Now that the buyer has committed himself or herself to debt for the rest of his or her life (or so the buyer thinks!), it’s time to talk about different payment plans and tax advantages of home ownership.
The largest portion of a monthly mortgage payment goes toward the interest on the loan and NOT principal reduction. If a buyer wishes to save money, he or she needs to compare different payment plans.
For example, if a buyer commits to a 30-year fixed loan of $200,000 at 5% interest, his or her monthly principal and interest payment would be $1073.
• Over the life of the loan, the interest alone paid on $200,000 would be $186,513.
• However, this same loan for 15 years would save a total of $101,828 in interest and only cost $1581 per month in principal and interest!!
Let’s go one step further. Let’s say, you did NOT want the higher monthly payment of a 15-year loan. However, you are willing to make ONE EXTRA PAYMENT PER YEAR of $1073 (This payment is principal and interest, but you’re use to making this payment, so keep it simple and pay this full amount.)
• You would save an additional $35,182 in interest over the life of the loan AND pay off the loan in:
- in 25 years instead of 30 years!
- Also, in the eighth year of the loan (when most people sell), your principal balance would be $155,714 instead of $168,056.
- By making extra principal payments, you also rapidly build equity in your home.
Let’s continue one step further.

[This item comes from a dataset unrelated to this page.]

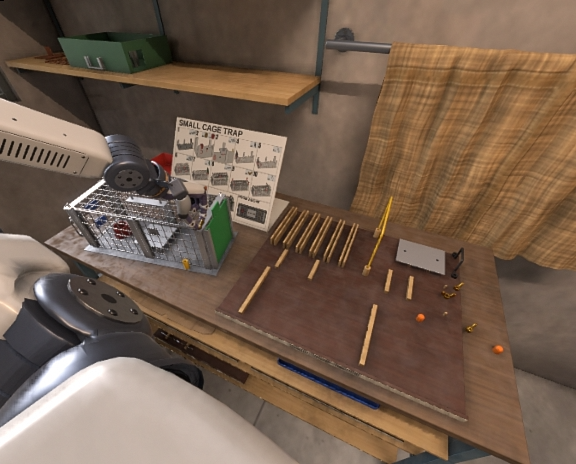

Let’s say you make TWO extra payments a year of $1073.
- Your loan would be fully paid off in year 21, and the total interest paid on the loan would be reduced to $128,822. By making two extra payments per year, you would save $57,691 in interest!
- And in year 8, your principal balance would be $143,677 instead of $168,056. That’s how to build up equity fast, without even planning on any real estate appreciation.

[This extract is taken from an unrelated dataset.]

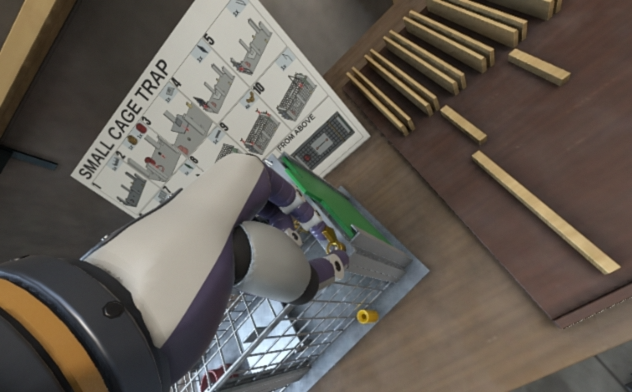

Now that your head is spinning, let’s view a few more scenarios:
Let’s say that you kept your 30-year mortgage payment of $1073 per month for principal and interest, but you decided to pay an additional $500 per month toward principal reduction. So-o what are the benefits:
- Your loan would be paid off in 15 years.
- You would have paid $85,390 in interest instead of $186,513—over 100K savings in interest!

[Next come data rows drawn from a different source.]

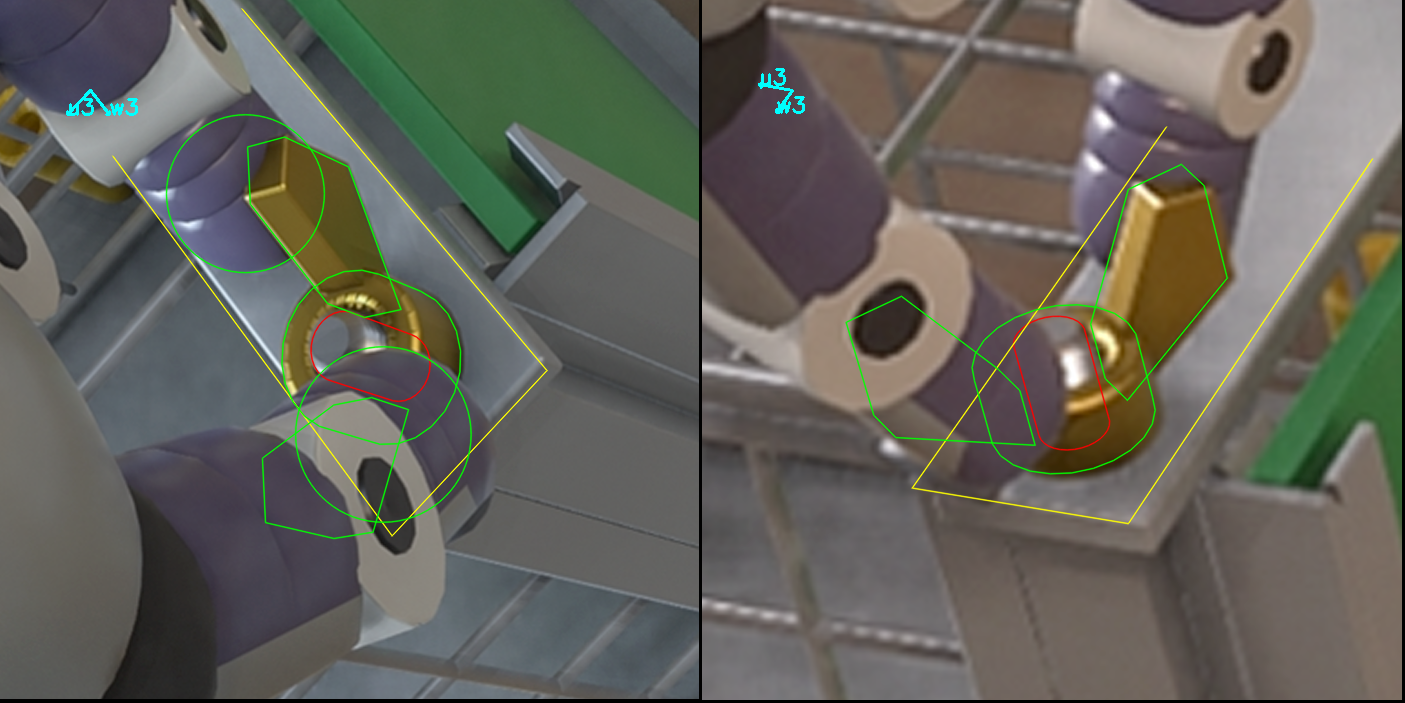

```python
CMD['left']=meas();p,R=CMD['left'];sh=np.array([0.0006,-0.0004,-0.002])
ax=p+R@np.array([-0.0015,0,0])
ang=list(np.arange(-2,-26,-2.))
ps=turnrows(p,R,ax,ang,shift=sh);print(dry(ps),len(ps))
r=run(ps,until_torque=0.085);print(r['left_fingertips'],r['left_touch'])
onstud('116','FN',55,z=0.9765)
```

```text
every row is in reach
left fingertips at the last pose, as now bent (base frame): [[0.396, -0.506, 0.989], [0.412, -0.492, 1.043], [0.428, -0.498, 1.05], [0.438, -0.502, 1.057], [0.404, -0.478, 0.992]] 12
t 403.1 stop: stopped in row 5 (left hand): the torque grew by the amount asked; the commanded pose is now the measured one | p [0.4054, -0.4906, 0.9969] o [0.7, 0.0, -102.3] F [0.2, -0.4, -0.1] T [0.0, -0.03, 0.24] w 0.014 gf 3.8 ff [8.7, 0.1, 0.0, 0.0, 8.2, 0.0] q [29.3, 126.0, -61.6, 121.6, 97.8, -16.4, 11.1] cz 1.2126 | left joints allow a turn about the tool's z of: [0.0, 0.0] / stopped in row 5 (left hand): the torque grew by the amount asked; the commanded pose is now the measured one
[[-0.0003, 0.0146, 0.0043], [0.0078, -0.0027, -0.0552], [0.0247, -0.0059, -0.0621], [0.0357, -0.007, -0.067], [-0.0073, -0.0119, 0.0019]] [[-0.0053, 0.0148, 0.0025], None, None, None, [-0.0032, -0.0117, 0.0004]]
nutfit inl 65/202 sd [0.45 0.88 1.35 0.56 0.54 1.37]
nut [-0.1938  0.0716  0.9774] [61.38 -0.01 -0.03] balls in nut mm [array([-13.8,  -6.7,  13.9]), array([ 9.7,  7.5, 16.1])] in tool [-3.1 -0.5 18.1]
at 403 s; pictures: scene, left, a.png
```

- At year 8, your principal balance would be $101,591 instead of $168.056.
- And, It is your choice IF you decide to make the extra $500 per month extra payment. When times are good, you may decide to make the payment; When times are bad, you may hold off. However, it’s your choice.
Now that your brain is mentally fried and you need a double Excedrin, stay with me just a little bit longer.
Scenario: You just got a raise and your job security is looking good. You decide to take out a 15-year mortgage on a $200,000 loan at 5% interest:
- Your monthly principal and interest payment is $1581.
- The Total interest paid for the life of the loan is $84,685 (instead of $186,513 on a 30-year loan).
- At the 8-year mark, your principal balance is $100,534.
As you can see, there are various payment plans that you can use to pay off your mortgage early and with less interest. To make extra payments you generally do not need approval, but check with your bank anyway and ask them what the procedure is to make extra payments.
In most states, the buyer can prepay his or her loan without any prepayment penalty. Check with your lender BEFORE you sign the mortgage note. Quite often, buyers use refunds on taxes or bonuses to make extra payments. Also, at the end of the year (or before) verify your balance with the balance of the lender. Always have a paper trail.